It has been 40 years (or thereabouts) since I fasted on Yom Kippur. I was 15 years old when I followed my father, Lazer, and became a committed atheist. I am an atheist who believes in ghosts, nature, witchcraft and the supernatural. This is not a very Jewish way. Over the last 40 years I have wrestled with what it means to be Jewish as an atheist and anti-Zionist. There isn’t much wiggle room in between those two fixed unmoveables. I feel like I am Jewish, even though, at 55, I am still in rebellion. I can’t explain what makes me Jewish, and honestly, mostly, I am uncomfortable with it. I have absolutely nothing in common with the Jewish community of Cape Town, and they don’t love me much either.
And yet, something drew me to fasting this year. I have had (as we all have, but mine has been triple, trust me) the worst year of my life, pretty much on every single level. But one thing I have done is be alone, and I have had time for introspection. And a day of fasting seems like a good way to solidify that, cleanse, focus, stay away from the ‘usual’ Monday noise, and take time out to further reflect on my own behaviour. I have created some horrible patterns I am keen to break. I default easily into certain emotions.
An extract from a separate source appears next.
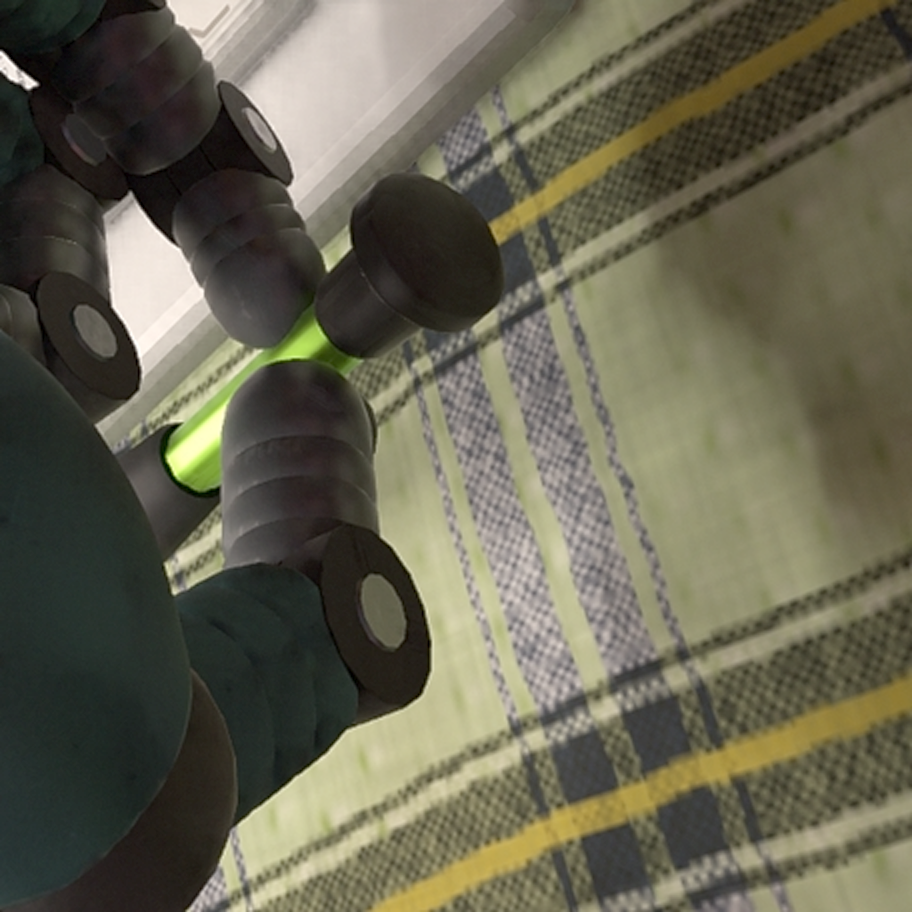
I want to visualise my near future, really think about the things I am sorry for, and try to imagine how to be better and do better at the human and humanity side of things.
Yes, it is only 10am and so far all I have is a caffeine withdrawal headache and grumpiness, but I know I will feel different later. To all my Jewish friends, I wish you well over the fast, and clarity, and humility going forward.